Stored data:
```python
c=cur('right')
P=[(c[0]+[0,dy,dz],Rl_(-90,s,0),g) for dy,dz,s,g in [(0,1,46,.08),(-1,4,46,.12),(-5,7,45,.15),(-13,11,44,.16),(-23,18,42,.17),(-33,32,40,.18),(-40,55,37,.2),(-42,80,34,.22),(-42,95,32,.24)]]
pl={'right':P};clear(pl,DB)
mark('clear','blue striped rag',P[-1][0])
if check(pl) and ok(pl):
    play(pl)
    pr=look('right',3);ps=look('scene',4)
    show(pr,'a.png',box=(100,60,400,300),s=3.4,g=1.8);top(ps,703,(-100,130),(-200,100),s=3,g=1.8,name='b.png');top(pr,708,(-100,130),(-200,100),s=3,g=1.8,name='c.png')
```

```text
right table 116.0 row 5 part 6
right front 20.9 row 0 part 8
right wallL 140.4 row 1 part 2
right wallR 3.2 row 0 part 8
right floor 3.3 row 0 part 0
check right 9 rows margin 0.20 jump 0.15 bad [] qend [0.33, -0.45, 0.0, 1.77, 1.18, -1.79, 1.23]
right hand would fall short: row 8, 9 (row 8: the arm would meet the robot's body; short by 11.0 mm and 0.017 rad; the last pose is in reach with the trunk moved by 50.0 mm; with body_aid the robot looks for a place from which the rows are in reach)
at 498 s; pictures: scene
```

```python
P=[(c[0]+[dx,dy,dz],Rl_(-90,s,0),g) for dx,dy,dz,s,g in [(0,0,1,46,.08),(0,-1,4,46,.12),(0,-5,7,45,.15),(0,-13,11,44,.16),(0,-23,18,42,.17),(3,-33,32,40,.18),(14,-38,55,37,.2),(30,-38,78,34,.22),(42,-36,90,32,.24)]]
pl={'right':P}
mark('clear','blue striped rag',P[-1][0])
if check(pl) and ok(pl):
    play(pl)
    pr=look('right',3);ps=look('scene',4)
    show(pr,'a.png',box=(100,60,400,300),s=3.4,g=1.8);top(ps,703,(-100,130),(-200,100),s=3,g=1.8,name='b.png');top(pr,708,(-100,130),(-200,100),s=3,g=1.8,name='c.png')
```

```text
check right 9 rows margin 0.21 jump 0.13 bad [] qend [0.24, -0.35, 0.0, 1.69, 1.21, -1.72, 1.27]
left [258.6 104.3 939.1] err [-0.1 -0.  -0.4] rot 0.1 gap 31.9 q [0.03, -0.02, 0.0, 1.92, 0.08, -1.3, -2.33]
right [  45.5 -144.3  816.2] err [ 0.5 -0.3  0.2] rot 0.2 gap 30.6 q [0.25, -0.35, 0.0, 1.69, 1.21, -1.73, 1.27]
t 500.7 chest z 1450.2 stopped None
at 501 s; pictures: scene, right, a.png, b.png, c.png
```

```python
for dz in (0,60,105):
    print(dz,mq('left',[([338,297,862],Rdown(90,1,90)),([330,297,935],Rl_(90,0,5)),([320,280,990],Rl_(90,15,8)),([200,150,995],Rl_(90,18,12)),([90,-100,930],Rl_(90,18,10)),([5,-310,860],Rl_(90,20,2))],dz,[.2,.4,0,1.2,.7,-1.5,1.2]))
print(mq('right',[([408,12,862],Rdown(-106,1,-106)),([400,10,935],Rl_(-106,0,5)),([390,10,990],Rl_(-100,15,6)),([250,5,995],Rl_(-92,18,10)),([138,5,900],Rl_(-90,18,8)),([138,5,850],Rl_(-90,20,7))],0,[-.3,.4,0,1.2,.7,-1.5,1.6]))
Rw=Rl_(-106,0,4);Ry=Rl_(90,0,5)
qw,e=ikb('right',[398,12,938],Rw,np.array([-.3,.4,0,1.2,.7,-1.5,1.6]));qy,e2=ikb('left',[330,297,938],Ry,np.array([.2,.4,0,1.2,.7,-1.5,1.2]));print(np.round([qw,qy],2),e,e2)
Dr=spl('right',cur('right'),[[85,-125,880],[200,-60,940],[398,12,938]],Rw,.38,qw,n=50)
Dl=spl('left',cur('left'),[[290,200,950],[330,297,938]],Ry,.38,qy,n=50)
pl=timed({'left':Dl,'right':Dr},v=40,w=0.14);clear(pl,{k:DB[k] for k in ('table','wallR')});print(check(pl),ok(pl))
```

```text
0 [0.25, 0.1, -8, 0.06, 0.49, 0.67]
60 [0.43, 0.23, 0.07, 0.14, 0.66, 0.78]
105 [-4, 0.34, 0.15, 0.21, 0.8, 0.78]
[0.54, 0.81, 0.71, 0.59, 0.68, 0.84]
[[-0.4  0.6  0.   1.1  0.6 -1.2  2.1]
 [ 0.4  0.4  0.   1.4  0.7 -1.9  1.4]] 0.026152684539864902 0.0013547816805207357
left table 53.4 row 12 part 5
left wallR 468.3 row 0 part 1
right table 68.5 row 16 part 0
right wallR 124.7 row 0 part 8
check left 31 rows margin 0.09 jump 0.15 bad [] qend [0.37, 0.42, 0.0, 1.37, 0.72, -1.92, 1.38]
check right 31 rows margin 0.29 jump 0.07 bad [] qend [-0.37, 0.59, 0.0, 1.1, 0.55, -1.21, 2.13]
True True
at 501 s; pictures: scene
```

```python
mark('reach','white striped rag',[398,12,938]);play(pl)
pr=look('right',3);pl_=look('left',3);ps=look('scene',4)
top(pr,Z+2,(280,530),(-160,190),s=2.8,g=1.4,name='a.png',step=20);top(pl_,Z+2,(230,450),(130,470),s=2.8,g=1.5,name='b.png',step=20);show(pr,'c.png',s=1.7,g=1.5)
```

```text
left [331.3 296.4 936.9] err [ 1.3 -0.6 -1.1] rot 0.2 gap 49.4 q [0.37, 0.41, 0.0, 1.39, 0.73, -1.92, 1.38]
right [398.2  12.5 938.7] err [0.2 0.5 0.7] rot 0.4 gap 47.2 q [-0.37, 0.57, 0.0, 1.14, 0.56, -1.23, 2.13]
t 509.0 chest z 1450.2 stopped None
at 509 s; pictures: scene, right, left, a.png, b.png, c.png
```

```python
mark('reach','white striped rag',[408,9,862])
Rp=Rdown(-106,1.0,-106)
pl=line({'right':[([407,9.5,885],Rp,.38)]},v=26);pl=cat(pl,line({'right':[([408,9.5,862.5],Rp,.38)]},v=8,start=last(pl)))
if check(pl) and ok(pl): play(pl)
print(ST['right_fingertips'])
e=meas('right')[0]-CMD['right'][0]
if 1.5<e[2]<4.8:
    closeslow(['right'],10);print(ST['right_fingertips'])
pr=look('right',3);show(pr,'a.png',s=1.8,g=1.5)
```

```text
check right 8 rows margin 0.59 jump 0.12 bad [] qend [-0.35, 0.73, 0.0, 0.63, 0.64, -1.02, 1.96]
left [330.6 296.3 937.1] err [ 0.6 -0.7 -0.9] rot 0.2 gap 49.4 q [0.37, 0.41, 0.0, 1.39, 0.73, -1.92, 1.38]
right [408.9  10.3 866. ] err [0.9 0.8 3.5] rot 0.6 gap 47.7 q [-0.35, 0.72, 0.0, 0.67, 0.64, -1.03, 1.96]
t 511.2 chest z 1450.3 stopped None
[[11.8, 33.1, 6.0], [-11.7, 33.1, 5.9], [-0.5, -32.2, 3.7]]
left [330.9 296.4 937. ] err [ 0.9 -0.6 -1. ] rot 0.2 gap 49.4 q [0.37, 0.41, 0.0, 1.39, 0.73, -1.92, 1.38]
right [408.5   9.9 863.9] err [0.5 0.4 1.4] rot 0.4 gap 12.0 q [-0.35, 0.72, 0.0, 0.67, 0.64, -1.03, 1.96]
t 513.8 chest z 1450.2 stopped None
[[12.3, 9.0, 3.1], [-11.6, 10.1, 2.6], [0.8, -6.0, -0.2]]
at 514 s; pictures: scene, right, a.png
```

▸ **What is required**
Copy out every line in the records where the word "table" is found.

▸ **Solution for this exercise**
right table 116.0 row 5 part 6
pl=timed({'left':Dl,'right':Dr},v=40,w=0.14);clear(pl,{k:DB[k] for k in ('table','wallR')});print(check(pl),ok(pl))
left table 53.4 row 12 part 5
right table 68.5 row 16 part 0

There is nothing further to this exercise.